The biggest overlooked problem in the hunt for alien Earths


This image of Earth at night highlights the power of how different features are visible as the planet rotates about its axis from afar. Even though night lighting would not be detectable with foreseeable technology were Earth an exoplanet, there are spectral and photometric signatures that could be used to determine many of our planet’s properties from afar. (Credit: NASA’s Earth Observatory/NOAA/DOD)

One big goal of science is to find an inhabited, Earth-like planet. But if we find an Earth-like world, will we even recognize it?

In all the known Universe, at least as of 2026, the only world known to support life is planet Earth. Despite all we’ve learned about the Universe, including:

  • the vast abundance of exoplanets,
  • including rocky exoplanets with Earth-like temperatures,
  • the ubiquity of heavy elements,
  • the commonness of organic molecules that are known precursors to life,
  • and the long cosmic timescales over which stars with such planets form,

there are no known examples of worlds, other than our own, where life processes or definitive biosignatures have been detected.

Although we’ve just recently discovered our 6000th confirmed exoplanet, we’ve sent spacecraft — including orbiters, landers, and even rovers — to a wide variety of planets and moons in our own Solar System, and we’ve been listening for signs of extraterrestrial intelligence for over half a century, no other world has yet revealed signs of life: either past or present.
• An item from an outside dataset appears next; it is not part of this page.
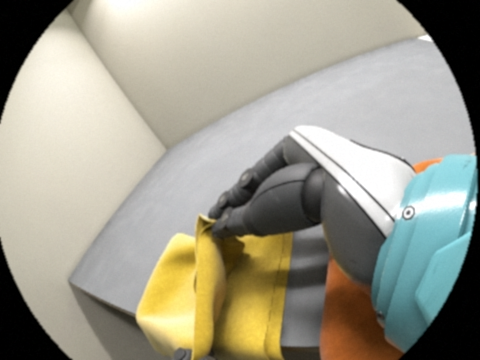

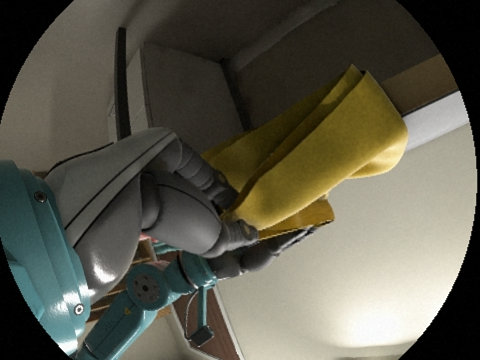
While there are a great many reasons to believe that life is relatively common in the Universe, all three of our main methods for seeking it continue to yield only the most ambiguous and mundane hints for life’s existence elsewhere.
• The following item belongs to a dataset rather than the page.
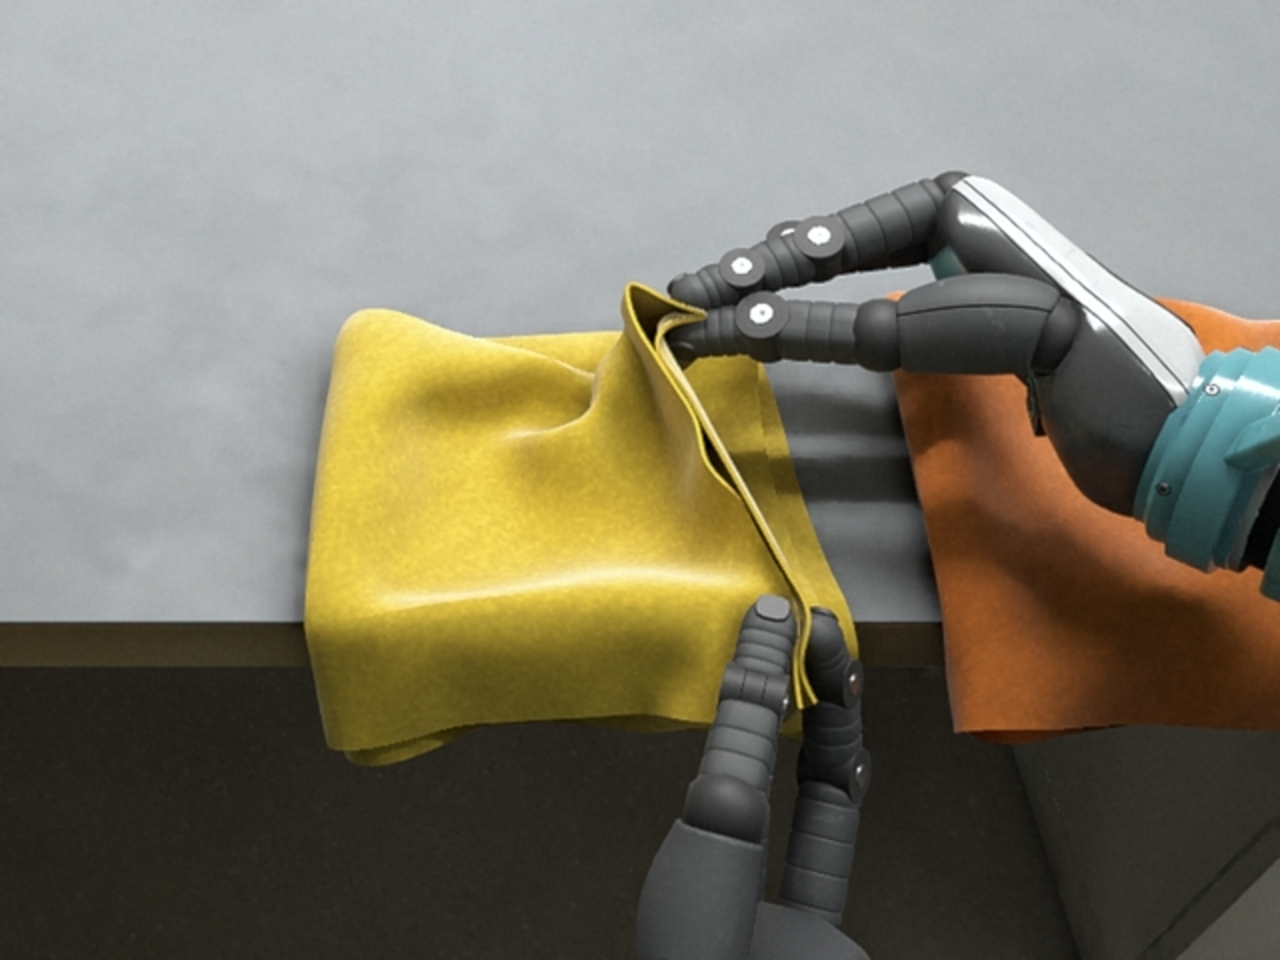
While searching for a world that’s similar to Earth might seem like a tempting route, there’s a huge problem that most people overlook: for nearly all of its history, Earth was inhabited, but bore little resemblance to how our planet appears today. Here’s how we can overcome that prejudice, and better search for signs of inhabited planets all throughout the Universe.
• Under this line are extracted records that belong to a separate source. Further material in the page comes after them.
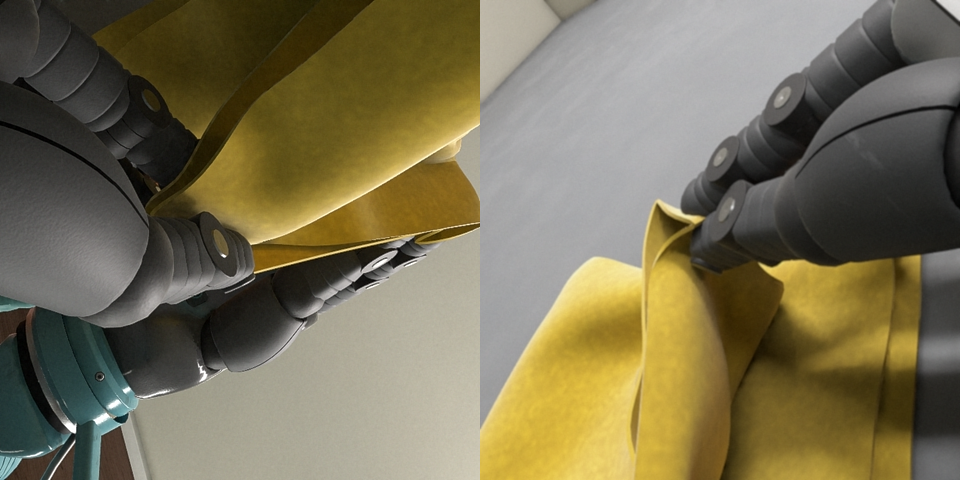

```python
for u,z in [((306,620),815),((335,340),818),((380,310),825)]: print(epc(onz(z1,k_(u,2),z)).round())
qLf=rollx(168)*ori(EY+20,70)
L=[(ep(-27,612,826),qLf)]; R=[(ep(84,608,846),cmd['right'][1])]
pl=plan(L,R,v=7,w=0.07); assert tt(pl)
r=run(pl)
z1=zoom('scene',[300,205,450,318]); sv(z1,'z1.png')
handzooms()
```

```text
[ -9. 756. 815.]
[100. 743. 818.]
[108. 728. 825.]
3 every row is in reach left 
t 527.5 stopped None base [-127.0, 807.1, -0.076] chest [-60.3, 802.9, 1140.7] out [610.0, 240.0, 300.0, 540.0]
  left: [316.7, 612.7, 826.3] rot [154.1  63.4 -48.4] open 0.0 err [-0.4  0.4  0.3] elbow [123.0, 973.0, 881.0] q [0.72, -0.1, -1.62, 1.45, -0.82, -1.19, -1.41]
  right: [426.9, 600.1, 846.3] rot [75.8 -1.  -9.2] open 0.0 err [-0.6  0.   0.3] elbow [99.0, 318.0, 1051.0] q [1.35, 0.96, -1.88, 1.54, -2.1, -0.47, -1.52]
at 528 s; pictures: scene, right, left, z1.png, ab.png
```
If other inhabited planets exist in our galaxy, near-future technology that will be at our disposal within this century, or perhaps even by 2040, may be able to first uncover it. Equipped with both a coronagraph and a larger primary mirror, the next NASA flagship mission after the Nancy Roman Telescope, tentatively code-named the Habitable Worlds Observatory, might be exactly the observatory to first find an inhabited planet. (Credit: NASA Ames/JPL-Caltech/T. Pyle)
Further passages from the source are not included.